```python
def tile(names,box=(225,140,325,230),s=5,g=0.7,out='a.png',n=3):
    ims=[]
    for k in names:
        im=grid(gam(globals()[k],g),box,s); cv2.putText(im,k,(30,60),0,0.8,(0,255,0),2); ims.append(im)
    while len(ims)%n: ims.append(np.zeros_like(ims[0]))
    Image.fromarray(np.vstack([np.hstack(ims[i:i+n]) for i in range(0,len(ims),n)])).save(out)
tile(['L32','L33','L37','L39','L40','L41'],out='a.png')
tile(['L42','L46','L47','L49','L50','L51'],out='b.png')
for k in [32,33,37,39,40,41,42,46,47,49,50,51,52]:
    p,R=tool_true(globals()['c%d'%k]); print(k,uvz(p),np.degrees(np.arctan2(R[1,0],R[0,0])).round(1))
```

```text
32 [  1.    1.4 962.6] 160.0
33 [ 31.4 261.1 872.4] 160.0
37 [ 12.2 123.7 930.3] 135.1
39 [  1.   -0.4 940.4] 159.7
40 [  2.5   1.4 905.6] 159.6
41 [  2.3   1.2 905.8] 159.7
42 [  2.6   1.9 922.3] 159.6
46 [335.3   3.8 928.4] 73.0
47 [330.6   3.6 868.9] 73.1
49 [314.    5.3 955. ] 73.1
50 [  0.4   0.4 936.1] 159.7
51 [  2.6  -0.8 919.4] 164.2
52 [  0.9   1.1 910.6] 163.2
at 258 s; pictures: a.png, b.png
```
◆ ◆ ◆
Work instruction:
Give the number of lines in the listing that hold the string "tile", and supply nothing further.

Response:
3